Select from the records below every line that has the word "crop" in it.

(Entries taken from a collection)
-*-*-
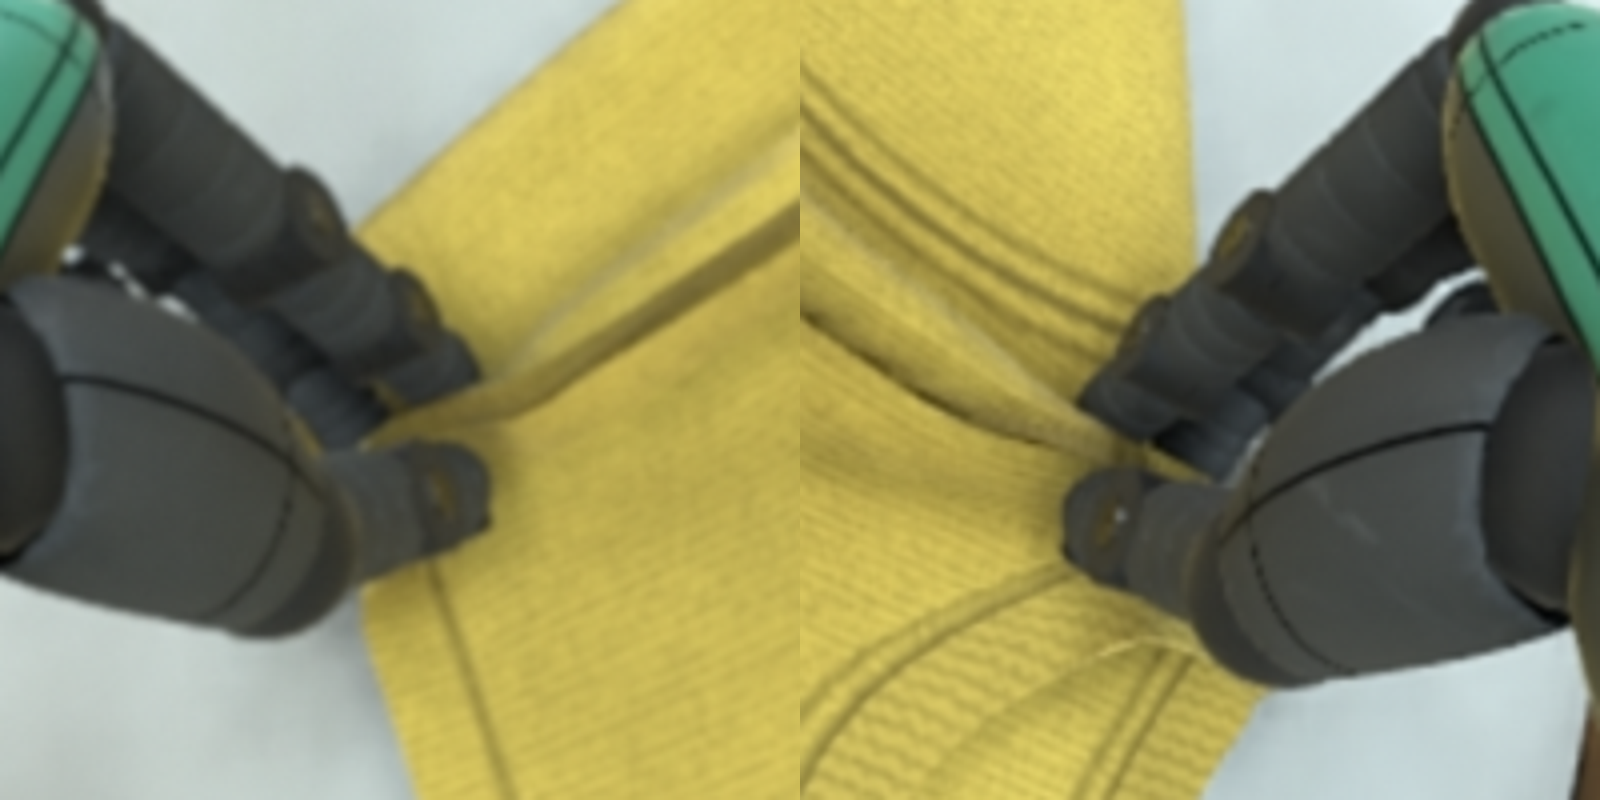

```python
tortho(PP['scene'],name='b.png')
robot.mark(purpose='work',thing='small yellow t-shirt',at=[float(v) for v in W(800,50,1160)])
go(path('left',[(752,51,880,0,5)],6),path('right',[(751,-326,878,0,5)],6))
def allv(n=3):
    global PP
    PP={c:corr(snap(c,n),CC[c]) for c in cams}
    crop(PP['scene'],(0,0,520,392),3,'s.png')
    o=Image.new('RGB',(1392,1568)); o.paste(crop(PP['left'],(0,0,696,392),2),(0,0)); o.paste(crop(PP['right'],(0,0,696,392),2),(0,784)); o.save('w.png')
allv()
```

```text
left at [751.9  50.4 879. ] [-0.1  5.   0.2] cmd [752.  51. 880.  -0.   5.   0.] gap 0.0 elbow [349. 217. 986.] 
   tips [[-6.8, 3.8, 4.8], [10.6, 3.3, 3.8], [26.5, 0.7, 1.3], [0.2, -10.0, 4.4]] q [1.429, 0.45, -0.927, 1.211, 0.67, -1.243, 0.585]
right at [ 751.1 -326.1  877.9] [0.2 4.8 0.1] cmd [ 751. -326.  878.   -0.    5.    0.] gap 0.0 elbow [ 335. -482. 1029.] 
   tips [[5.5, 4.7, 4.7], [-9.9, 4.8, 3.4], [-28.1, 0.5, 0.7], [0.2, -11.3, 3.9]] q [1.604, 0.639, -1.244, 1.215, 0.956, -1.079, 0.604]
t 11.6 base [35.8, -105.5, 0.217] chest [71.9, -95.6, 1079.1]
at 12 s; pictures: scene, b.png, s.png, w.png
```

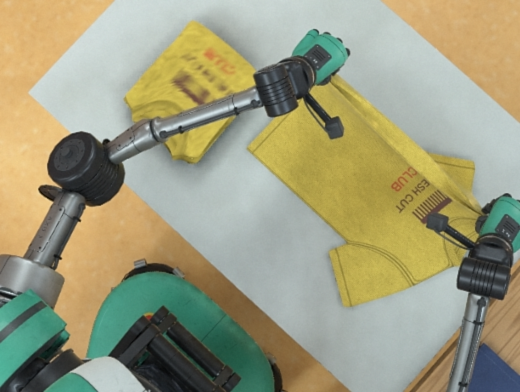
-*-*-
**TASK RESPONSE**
    crop(PP['scene'],(0,0,520,392),3,'s.png')
    o=Image.new('RGB',(1392,1568)); o.paste(crop(PP['left'],(0,0,696,392),2),(0,0)); o.paste(crop(PP['right'],(0,0,696,392),2),(0,784)); o.save('w.png')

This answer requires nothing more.